Book French Vernacular Books   Livres vernaculaires fran  ais  FB   2 vols

Download or read book French Vernacular Books Livres vernaculaires fran ais FB 2 vols written by Andrew Pettegree and published by BRILL. This book was released on 2007-11-30 with total page 1638 pages. Available in PDF, EPUB and Kindle. Book excerpt: This work offers for the first time a complete list of all books published wholly or partially in the French language before 1601. Based on twelve years of investigations in libraries in France, the United Kingdom, the United States, Germany, the Netherlands and elsewhere, it provides an analytical short-title catalogue of over 52,000 bibliographically distinct items, with reference to surviving copies in over 1,600 libraries worldwide. Many of the items described are editions and even complete texts fully unknown and re-discovered by the project. French Vernacular Books is an invaluable research tool for all students and scholars interested in the history, culture and literature of France, as well as historians of the early modern book world. For vols. III & IV please go to French Books III & IV.

Book The Book

    Book Details:
  • Author : F. J. F. Suarez
  • Publisher : OUP Oxford
  • Release : 2013-10-24
  • ISBN : 0191668745
  • Pages : 769 pages

Download or read book The Book written by F. J. F. Suarez and published by OUP Oxford. This book was released on 2013-10-24 with total page 769 pages. Available in PDF, EPUB and Kindle. Book excerpt: A concise edition of the highly acclaimed Oxford Companion to the Book, this book features the 51 articles from the Companion plus 3 brand new chapters in one affordable volume. The 54 chapters introduce readers to the fascinating world of book history. Including 21 thematic studies on topics such as writing systems, the ancient and the medieval book, and the economics of print, as well as 33 regional and national histories of 'the book', offering a truly global survey of the book around the world, the Oxford History of the Book is the most comprehensive work of its kind. The three new articles, specially commissioned for this spin-off, cover censorship, copyright and intellectual property, and book history in the Caribbean and Bermuda. All essays are illustrated throughout with reproductions, diagrams, and examples of various typographical features. Beautifully produced and hugely informative, this is a must-have for anyone with an interest in book history and the written word.

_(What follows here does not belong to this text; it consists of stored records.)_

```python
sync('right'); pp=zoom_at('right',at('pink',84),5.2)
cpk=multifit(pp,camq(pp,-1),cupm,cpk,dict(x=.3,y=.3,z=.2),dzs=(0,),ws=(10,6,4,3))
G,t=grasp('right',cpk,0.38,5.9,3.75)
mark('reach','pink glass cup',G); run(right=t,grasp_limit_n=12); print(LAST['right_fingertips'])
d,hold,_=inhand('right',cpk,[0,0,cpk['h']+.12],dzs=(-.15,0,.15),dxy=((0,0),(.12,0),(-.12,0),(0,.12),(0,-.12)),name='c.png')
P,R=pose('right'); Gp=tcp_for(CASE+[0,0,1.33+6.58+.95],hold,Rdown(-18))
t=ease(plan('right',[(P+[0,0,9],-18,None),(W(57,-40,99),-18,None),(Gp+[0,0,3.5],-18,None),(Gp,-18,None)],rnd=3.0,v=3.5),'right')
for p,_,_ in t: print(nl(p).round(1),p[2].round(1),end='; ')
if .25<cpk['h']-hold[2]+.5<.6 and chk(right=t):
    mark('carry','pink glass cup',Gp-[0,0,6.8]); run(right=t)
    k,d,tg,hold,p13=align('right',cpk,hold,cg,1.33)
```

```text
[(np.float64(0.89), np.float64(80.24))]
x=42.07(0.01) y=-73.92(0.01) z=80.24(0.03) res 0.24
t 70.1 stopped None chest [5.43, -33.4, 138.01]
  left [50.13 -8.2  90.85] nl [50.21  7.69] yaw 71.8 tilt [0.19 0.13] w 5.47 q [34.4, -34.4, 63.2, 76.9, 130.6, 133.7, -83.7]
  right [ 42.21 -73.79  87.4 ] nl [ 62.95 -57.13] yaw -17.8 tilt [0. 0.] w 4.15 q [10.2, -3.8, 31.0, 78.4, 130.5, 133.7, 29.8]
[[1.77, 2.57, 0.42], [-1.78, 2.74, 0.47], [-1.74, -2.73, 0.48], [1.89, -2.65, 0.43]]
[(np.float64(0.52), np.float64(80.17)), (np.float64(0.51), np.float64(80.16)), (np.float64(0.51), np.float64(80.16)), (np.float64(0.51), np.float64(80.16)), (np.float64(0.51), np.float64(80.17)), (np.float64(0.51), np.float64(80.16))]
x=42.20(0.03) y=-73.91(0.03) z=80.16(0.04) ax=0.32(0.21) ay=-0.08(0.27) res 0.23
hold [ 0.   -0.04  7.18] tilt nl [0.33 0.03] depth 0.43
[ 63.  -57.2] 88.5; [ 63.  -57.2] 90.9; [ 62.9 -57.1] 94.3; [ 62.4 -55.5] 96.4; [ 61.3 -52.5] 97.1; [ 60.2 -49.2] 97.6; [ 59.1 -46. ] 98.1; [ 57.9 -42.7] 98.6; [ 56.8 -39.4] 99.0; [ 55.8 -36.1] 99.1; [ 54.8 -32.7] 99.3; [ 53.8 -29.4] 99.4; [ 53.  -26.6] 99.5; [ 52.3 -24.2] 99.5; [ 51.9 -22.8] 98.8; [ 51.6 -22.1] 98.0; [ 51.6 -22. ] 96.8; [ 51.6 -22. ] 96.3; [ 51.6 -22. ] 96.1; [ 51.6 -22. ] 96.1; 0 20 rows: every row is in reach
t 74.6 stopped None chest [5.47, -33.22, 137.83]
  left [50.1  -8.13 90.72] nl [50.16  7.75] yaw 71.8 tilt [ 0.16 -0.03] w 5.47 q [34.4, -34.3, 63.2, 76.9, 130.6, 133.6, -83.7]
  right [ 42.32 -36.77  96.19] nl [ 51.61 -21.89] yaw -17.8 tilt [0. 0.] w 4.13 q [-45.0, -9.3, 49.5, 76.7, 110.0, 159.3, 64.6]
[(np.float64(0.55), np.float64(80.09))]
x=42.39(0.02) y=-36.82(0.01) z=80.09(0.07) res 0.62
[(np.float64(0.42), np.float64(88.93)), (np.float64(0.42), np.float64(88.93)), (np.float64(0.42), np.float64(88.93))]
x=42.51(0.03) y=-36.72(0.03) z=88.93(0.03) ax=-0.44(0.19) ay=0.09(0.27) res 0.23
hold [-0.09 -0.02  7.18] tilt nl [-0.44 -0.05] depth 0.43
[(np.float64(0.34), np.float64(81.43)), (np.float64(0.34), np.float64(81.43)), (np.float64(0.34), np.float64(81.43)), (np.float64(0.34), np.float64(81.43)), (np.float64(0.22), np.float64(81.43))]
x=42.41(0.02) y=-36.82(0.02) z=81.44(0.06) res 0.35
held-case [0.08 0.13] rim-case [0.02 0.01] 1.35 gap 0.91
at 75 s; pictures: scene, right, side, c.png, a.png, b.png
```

Book French Books of Hours

    Book Details:
  • Author : Virginia Reinburg
  • Publisher : Cambridge University Press
  • Release : 2012-02-02
  • ISBN : 1107007216
  • Pages : 313 pages

Download or read book French Books of Hours written by Virginia Reinburg and published by Cambridge University Press. This book was released on 2012-02-02 with total page 313 pages. Available in PDF, EPUB and Kindle. Book excerpt: How was the Book of Hours created and used as a book and what did it mean to its owners?